But it is time we turned our attention to the great undiscussed issue – the BBC services made specifically for Wales. It is as if these are now beyond debate, set in concrete, with no prospect for change other than the slow twist of the financial tourniquet. But since it is the BBC Trust itself that has asked for a clearer vision for the BBC in the individual Nations of the UK’ let me set out a context in which a new dispensation might be set.
I am conscious that there cannot be a worse climate in which to raise this question. Some might even regard it as quixotic to do so. But, as I have argued elsewhere, ‘the challenge for government is not so much how to enlarge the cake, but rather how to rebalance British broadcasting as a whole across the nations’. And the imbalance is startling.
In UK network programming in 2007, out of 16,585 hours of programmes produced by just five public service channels, only 413 hours (2.5%) were made outside England. We know that the BBC is seeking to address this at the network level. But by what measure should we judge expenditure on the services made for Wales and for the other smaller nations?

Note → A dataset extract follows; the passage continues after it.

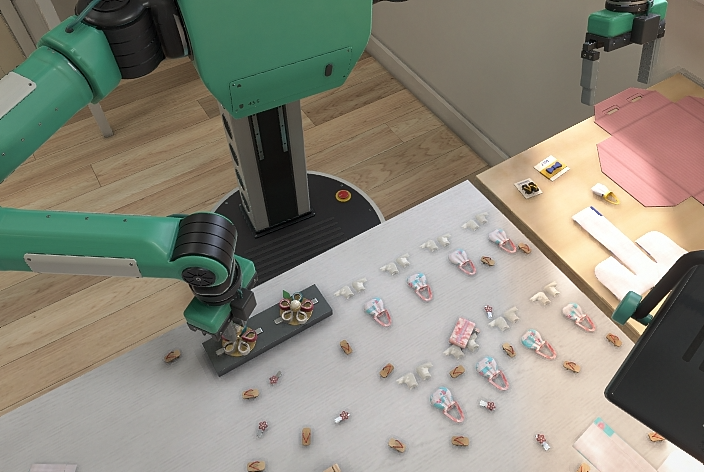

If you look at the service licences that the BBC Trust is obliged to issue you will see that the total spend on the BBC’s four main UK television services, plus channels for children news and Parliament, is £1.814 billion. The spend on the BBC Wales English language service is slightly more than £23 million, less than 1.3% of the UK spend. Another 1.4% is spent on BBC programmes for S4C. In radio we do rather better, with Radio Wales representing 5.1% and Radio Cymru 4.8% of the BBC spend on UK radio services.

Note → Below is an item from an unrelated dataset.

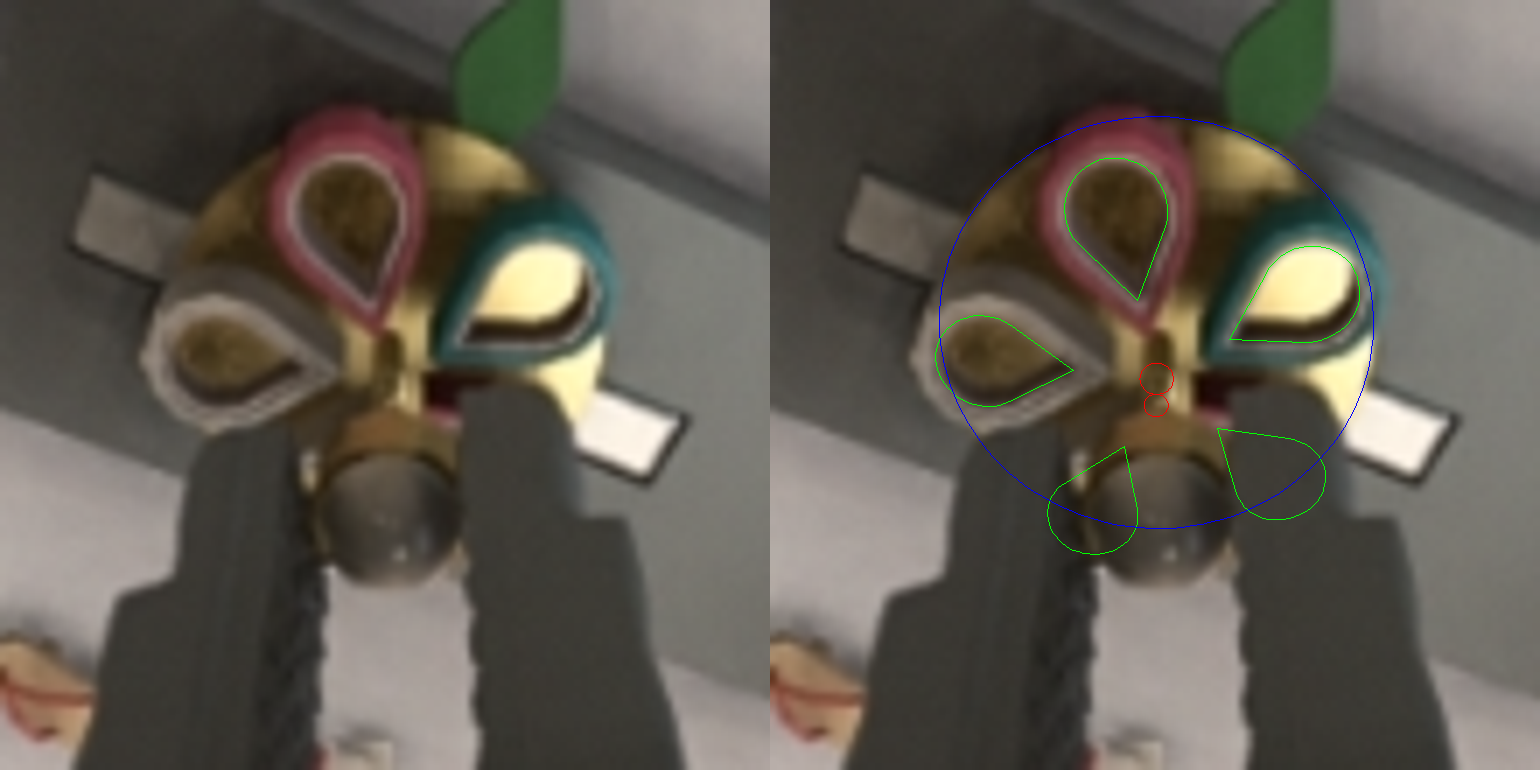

It is not my task here to set out the case for a fuller service for Wales – the IWA has done that in a volume that we published last year. But just for the purpose of underlining the practical importance of the governance issue, it is worth planting a pole in the ground and saying that, whatever the virtues of current programming, the television service for Wales in the English language is painfully inadequate in volume and range. It is inadequate to reflect the complexity and vitality of Welsh society, and it is de-stabilising also of the dispensation in the Welsh language. It will not change while we have a governance system in which Wales has to rely on the workings of an advisory body – the Audience Council – that is only rarely glimpsed above the parapet.

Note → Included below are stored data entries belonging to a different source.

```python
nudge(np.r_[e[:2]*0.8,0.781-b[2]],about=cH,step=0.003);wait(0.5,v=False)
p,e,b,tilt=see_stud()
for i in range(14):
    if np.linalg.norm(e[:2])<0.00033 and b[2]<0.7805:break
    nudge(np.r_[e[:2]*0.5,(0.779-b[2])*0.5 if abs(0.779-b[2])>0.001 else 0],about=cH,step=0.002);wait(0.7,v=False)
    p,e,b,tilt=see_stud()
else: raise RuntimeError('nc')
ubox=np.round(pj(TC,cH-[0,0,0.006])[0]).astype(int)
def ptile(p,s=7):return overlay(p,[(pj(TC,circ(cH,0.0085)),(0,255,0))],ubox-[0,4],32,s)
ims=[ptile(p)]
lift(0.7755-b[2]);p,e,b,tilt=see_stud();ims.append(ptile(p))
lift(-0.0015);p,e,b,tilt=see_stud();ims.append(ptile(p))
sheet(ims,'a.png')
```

This is not a new debate. During negotiations on the renewal of the BBC’s Charter in 1996 there was a vigorous debate on the future of the National Broadcasting Councils, that were established in 1953. It was in 1996 that the Councils lost their formal power “to control the policy and content of the services provided in the respective countries”. In truth this bold remit had lain dormant for most of the time, less a mission than a deterrent. But in the 1970s it did provide cover for public pronouncements by the Broadcasting Council for Wales on a Welsh fourth channel, at a time when those views ran directly counter to the views of the Board of Governors. However, the Broadcasting Councils were given rather more specific and useful rights and responsibilities.
Not only were they charged with ‘monitoring the programmes or services broadcast or transmitted in that country’, but they were also ‘to assist the Corporation in deciding issues…that is to say the formulation of the objectives of the corporation for programmes and services specifically aimed at audiences in [that] country, the allocation of funding between different programme genres and services, and any significant change to the resources in that country for making such programmes and providing such services’. However, they were never adequately resourced to carry out that task.
Move on ten years, and the perplexing fact is that in the very decade of democratic devolution, the 2006 Charter embodying the newly formed BBC Trust managed to reduce the influence of the nations, by replacing their National Broadcasting Councils with Audience Councils. Proposals for something more red-blooded were quickly buried. It was a mistake. The results can be judged by reading the annual reports for 2008-09 of the Audience Councils for Scotland, Wales and North Ireland. As the representatives of three distinct nations set out their priorities for the year ahead, they managed to do so in identical wording, as if guided by some magic central hand. It won’t do.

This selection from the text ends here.